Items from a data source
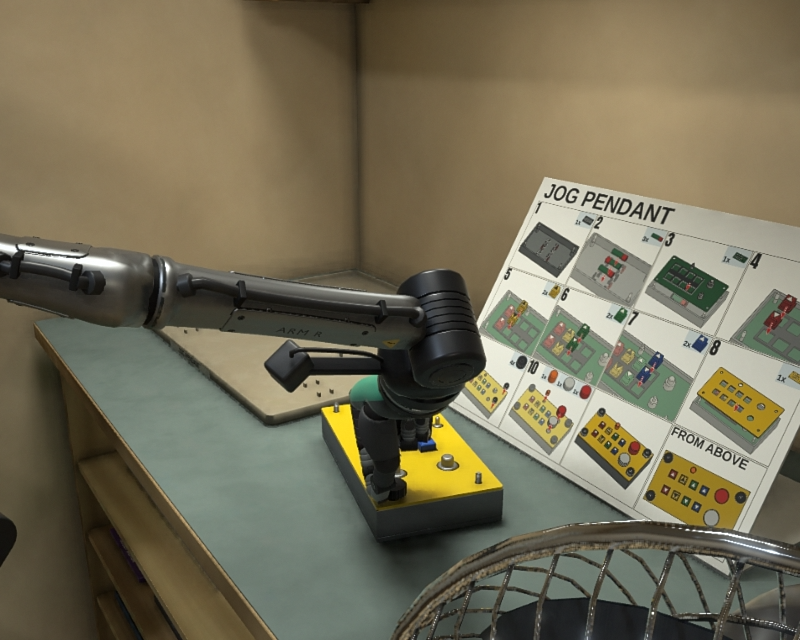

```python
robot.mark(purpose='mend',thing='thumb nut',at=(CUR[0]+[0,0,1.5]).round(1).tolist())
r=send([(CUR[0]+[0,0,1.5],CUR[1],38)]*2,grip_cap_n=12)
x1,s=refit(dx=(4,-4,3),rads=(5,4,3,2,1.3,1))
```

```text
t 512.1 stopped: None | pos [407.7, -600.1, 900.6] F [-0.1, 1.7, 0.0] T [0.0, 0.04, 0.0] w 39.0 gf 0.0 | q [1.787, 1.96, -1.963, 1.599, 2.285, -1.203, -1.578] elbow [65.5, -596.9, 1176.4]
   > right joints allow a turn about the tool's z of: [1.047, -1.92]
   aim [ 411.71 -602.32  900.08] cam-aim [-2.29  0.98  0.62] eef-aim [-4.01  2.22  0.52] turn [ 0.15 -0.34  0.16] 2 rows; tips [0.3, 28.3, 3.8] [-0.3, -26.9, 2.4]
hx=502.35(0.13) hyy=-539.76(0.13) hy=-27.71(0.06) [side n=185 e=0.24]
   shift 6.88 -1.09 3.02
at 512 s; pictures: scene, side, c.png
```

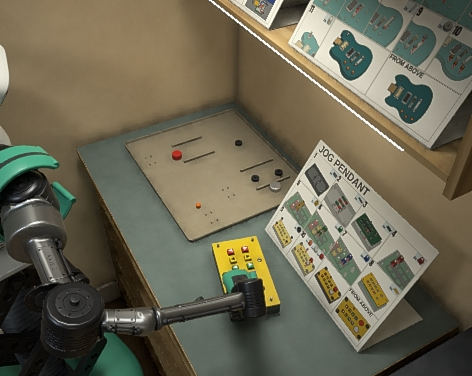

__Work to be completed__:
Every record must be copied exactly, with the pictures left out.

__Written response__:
```python
robot.mark(purpose='mend',thing='thumb nut',at=(CUR[0]+[0,0,1.5]).round(1).tolist())
r=send([(CUR[0]+[0,0,1.5],CUR[1],38)]*2,grip_cap_n=12)
x1,s=refit(dx=(4,-4,3),rads=(5,4,3,2,1.3,1))
```

```text
t 512.1 stopped: None | pos [407.7, -600.1, 900.6] F [-0.1, 1.7, 0.0] T [0.0, 0.04, 0.0] w 39.0 gf 0.0 | q [1.787, 1.96, -1.963, 1.599, 2.285, -1.203, -1.578] elbow [65.5, -596.9, 1176.4]
   > right joints allow a turn about the tool's z of: [1.047, -1.92]
   aim [ 411.71 -602.32  900.08] cam-aim [-2.29  0.98  0.62] eef-aim [-4.01  2.22  0.52] turn [ 0.15 -0.34  0.16] 2 rows; tips [0.3, 28.3, 3.8] [-0.3, -26.9, 2.4]
hx=502.35(0.13) hyy=-539.76(0.13) hy=-27.71(0.06) [side n=185 e=0.24]
   shift 6.88 -1.09 3.02
at 512 s; pictures: scene, side, c.png
```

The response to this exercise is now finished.